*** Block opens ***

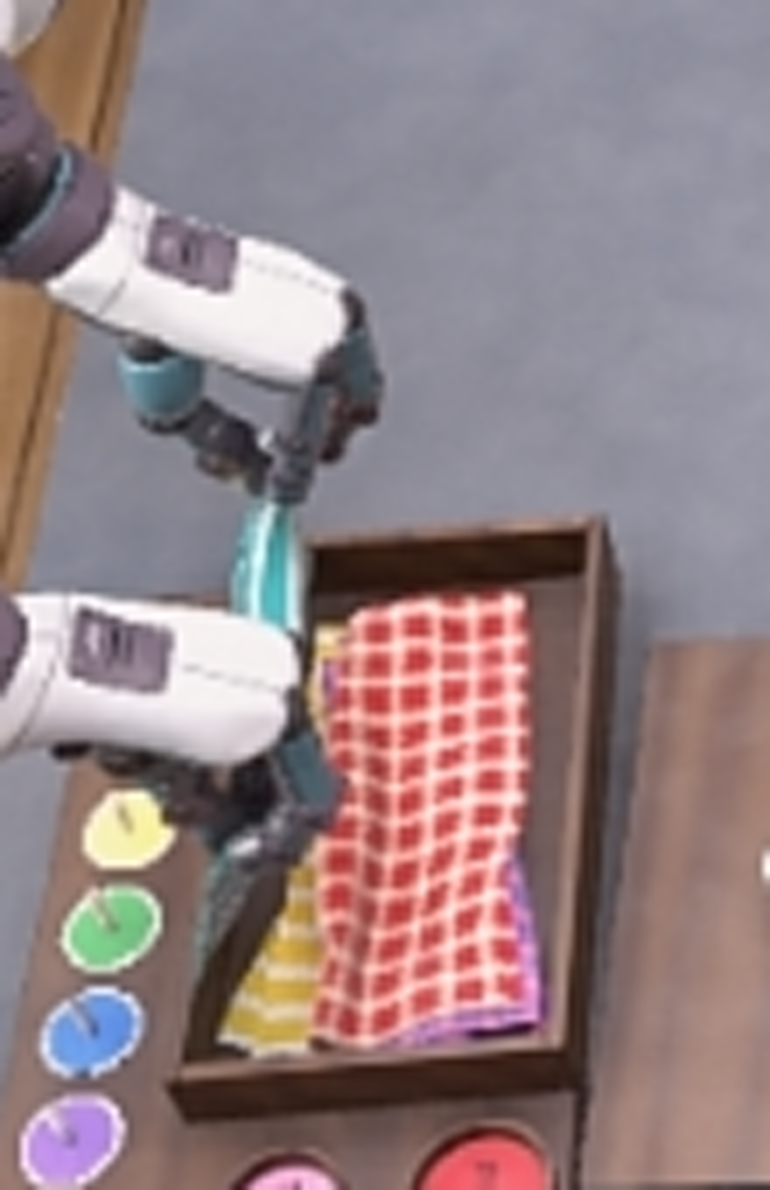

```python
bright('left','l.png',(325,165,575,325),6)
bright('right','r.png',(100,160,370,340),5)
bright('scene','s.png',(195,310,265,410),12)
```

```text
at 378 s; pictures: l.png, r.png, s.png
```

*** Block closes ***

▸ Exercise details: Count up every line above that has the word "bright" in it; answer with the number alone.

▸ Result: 3